Tenho participado de muitas palestras em escolas, universidades e conferências onde  se discute educação. Em várias cidades que passei durante esse ano me deparei com profissionais preocupados e muitos despreparados (segundo eles mesmos) para se trabalhar em sala de aula as questões afro e indígena que se tornaram obrigatórias a partir da lei 11.645 de março de 2008.
  O que me deixa indignada como kaingang é ver e ouvir a imagem que as pessoas tem sobre nosso povo, seja ele de qual etnia for.
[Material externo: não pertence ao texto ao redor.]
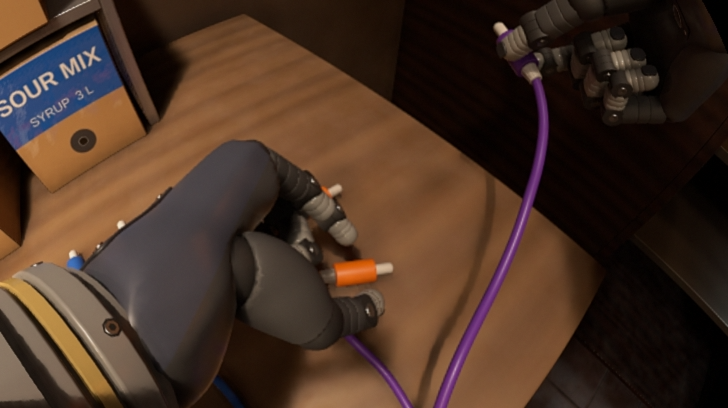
Não culpo esses profissionais por não ter clareza sobre a nossa atual forma de organização,sobre como e onde estamos atualmente, afinal, vivemos num país que pouco fala sobre seu povo,sobre essa diversidade cultural, riquíssima, aliás, vivemos num país que não conhece seu povo e muito menos sabe a verdadeira história dos seus antepassados.Ví e viví momentos cômicos e tristes no decorrer do ano, passei em escolas onde alunos se decepcionavam quando me recebiam nas salas de aula por acreditarem ainda que uma indígena deveria estar coberta apenas com penas e cocar na cabeça, também vi numa certa ocasião uma criança ficar com medo e me perguntar se eu não iria “comê-la”. Fui questionada por pessoas adultas sobre a minha verdadeira identidade: Mas vocênão é índia de verdade né? E por aí vai questionamentos nessa linha. A obrigatoriedade em tratar esse “tema” me faz refletir. Me pergunto hoje onde estávamos até então? Se uso roupas e me expresso bem, como essa sociedade me via até hoje? Porque a imagem que as pessoas tinham (e tem) era de um índio, nu, no meio do mato, caçando e pescando em harmonia com a natureza. Penso que é assim que deveria ser, mas em que natureza eu estaria? Pescar oque se não temos mais rios limpos, caçar oque se não temos mais mato?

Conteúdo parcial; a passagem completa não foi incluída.